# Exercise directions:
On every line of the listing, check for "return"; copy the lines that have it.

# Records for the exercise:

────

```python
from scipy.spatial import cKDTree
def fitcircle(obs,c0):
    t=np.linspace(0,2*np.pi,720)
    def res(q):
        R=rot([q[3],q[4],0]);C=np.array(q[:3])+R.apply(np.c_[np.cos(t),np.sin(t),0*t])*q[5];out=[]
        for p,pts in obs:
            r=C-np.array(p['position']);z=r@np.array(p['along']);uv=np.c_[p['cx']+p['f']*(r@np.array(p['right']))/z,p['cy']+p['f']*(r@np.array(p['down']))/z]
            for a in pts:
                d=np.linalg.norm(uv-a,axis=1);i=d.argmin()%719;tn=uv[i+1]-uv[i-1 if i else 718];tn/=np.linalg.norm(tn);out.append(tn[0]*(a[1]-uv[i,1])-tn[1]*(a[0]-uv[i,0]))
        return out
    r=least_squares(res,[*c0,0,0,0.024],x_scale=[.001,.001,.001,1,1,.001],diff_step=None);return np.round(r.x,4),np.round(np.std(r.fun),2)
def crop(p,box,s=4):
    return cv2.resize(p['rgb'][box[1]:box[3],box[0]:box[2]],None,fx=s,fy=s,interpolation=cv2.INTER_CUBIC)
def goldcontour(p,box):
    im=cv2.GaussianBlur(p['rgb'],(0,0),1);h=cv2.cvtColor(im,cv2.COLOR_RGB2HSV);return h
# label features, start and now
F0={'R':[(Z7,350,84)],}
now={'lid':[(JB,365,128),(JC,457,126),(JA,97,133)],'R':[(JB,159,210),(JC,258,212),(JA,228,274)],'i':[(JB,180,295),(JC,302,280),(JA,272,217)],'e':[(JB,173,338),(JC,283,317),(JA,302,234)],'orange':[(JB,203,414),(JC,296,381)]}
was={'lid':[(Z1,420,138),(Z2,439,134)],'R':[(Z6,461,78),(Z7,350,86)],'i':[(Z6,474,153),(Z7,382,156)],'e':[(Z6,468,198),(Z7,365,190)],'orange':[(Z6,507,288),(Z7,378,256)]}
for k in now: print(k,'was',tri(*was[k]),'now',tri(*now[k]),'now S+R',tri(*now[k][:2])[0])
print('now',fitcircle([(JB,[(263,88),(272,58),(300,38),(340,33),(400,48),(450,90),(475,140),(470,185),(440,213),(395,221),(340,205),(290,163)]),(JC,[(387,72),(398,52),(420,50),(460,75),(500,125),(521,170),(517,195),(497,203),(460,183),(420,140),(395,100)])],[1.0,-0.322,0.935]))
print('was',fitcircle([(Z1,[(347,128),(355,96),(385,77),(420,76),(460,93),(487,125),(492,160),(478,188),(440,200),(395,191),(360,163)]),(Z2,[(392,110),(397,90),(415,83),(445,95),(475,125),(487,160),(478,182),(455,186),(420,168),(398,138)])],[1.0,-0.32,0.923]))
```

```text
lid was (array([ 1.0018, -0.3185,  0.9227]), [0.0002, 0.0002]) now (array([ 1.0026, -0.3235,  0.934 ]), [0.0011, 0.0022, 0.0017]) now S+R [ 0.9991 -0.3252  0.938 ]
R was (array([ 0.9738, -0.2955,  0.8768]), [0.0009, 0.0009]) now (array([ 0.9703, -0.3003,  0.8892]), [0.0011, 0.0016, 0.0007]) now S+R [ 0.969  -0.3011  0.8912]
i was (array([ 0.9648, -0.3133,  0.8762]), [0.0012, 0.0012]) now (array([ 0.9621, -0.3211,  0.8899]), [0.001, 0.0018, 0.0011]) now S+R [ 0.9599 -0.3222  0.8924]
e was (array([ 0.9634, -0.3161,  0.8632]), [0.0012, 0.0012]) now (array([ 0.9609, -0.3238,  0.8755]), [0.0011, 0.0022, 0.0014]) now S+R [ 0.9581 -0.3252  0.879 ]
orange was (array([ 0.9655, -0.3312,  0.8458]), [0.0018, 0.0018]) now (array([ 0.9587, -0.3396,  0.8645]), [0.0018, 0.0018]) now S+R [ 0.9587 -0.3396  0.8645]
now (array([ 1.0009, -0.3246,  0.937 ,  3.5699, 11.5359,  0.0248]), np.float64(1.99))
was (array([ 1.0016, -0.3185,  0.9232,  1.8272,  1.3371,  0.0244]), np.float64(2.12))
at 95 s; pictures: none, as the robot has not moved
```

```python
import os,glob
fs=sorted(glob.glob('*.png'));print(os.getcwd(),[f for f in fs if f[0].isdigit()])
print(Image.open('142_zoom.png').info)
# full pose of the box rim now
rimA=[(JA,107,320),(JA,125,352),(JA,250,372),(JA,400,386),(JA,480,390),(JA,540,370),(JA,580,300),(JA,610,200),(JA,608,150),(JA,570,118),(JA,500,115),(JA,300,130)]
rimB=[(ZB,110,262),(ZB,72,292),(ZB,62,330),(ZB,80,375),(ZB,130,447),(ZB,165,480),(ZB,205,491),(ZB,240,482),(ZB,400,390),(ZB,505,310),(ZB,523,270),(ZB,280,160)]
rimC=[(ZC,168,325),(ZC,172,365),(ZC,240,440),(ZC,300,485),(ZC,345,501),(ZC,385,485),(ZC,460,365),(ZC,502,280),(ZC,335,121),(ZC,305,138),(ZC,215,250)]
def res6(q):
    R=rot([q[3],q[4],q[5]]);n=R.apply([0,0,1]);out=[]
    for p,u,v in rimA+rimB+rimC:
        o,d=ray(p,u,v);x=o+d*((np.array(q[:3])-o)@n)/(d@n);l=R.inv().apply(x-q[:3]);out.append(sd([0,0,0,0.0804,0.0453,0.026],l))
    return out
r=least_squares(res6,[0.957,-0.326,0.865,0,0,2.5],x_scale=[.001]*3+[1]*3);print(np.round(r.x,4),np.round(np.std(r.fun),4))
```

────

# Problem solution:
        return out
    r=least_squares(res,[*c0,0,0,0.024],x_scale=[.001,.001,.001,1,1,.001],diff_step=None);return np.round(r.x,4),np.round(np.std(r.fun),2)
    return cv2.resize(p['rgb'][box[1]:box[3],box[0]:box[2]],None,fx=s,fy=s,interpolation=cv2.INTER_CUBIC)
    im=cv2.GaussianBlur(p['rgb'],(0,0),1);h=cv2.cvtColor(im,cv2.COLOR_RGB2HSV);return h
    return out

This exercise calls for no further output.